Key Metrics:
4.6x earnings
0.48x book value
38 consecutive years of dividends
Over 50% of market cap in cash
Undervalued real estate held at historical cost
If Warren Buffett had to pick a favorite type of stock from his early days, it would probably be this one.
Net-nets.
They were the backbone of his early investing success. A strategy he learned from Benjamin Graham and executed with incredible results.
Buffett used to call them “cigar butts.”
Cigar butts, because they’re not exactly appealing, but still very profitable.

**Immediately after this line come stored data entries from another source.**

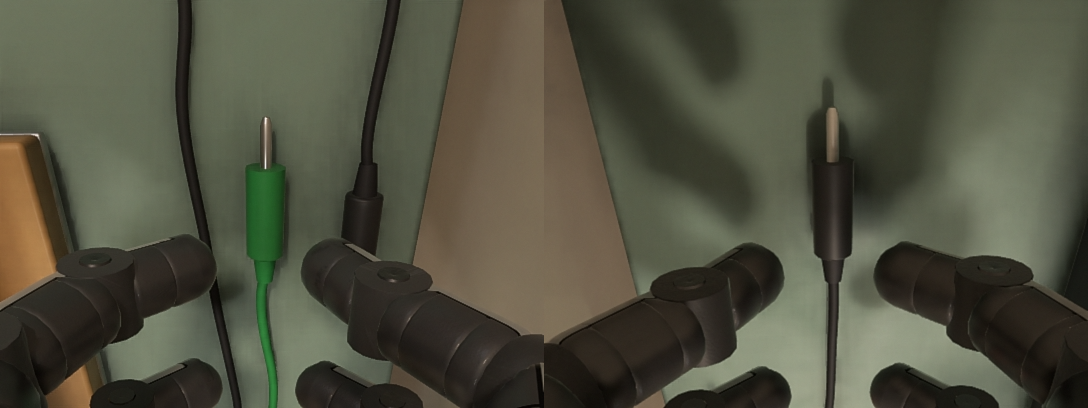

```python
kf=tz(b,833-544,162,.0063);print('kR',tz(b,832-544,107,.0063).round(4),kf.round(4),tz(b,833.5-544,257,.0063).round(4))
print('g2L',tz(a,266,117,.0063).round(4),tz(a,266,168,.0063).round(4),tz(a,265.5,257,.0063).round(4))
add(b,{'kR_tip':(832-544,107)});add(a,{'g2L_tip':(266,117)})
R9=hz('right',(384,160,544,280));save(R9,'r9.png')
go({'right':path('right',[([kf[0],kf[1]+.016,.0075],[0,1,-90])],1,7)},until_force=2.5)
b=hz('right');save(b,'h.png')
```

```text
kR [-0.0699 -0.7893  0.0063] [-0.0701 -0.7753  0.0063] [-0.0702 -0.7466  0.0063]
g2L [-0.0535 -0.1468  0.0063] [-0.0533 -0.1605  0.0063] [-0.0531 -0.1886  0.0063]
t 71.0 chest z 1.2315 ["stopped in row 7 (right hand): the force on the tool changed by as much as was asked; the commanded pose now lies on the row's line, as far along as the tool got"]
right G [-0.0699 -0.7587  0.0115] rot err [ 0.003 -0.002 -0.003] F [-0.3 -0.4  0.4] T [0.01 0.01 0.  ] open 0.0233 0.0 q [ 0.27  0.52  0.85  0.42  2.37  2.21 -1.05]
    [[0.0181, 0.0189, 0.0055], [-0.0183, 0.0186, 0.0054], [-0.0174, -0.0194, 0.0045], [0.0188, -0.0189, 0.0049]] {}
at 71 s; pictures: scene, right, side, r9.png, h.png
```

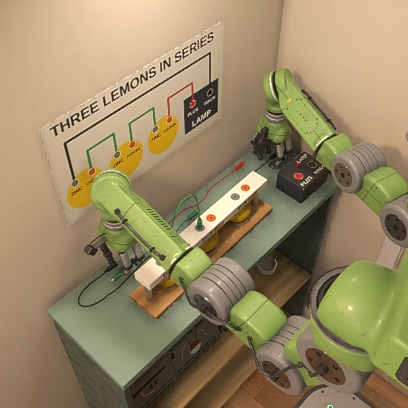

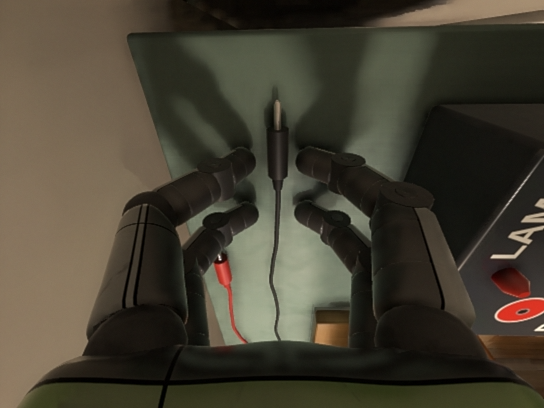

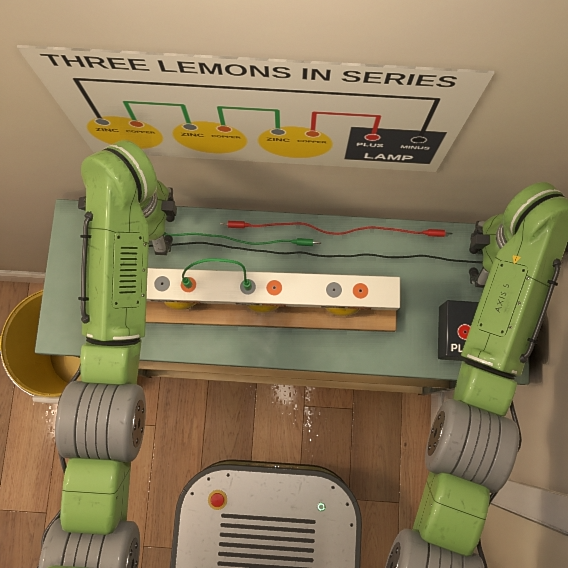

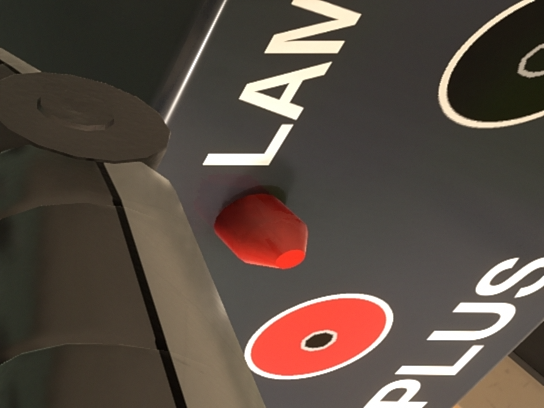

While these are not the kind of businesses you’d want to hold forever, they're selling so cheaply relative to what they’re worth, buying them is like picking up a nearly finished cigar off the sidewalk.
It costs nothing to pick up, so those last couple of puffs are pure profit.
“The many dozens of free puffs I obtained in the 1950s made that decade by far the best of my life for both relative and absolute investment performance.” – Warren Buffett
Here is an overview of his performance during this period:
What’s a net-net anyway?
Essentially, a net-net stock is a stock with a low price-to-book ratio, but with all long-term assets stripped from book value.
That’s probably the easiest way to explain it.
Why strip away long-term assets?
Because that turns book value into what net-net investors call Net Current Asset Value (NCAV).
By focusing only on the NCAV, you’re calculating a very conservative estimate of what the company would be worth if it were liquidated tomorrow.
When Benjamin Graham developed the strategy back in the 1930s, he found that NCAV was often a solid proxy for a company’s real-world liquidation value.
Often, entire businesses were bought for a price roughly equal to the company’s NCAV. And when a company was completely liquidated, shareholders received an amount close to the company’s NCAV per share.
Whatever losses might have come from writing down the current assets were often made up by the long-term assets, which were excluded from the original calculation.
The formula for calculating a company's NCAV is really straightforward:
NCAV = Cash + Accounts Receivable + Inventory - Total Liabilities
So if it’s that simple and profitable, why isn’t everyone doing it?
Of course, no investing method is perfect. For one, net-net stocks – at least the ones with positive earnings and a dividend, trading at a steep enough discount– can be very hard to find under normal market conditions.
At any given time, there might only be 5 to 10 truly investable net-nets if you’re only looking at the U.S. market.
You’ll find more if you look internationally, places like London, Toronto, Frankfurt, or Tokyo.
But even then, finding them takes a lot of work.
That’s probably one of the biggest reasons why most retail investors don’t pursue this strategy more aggressively.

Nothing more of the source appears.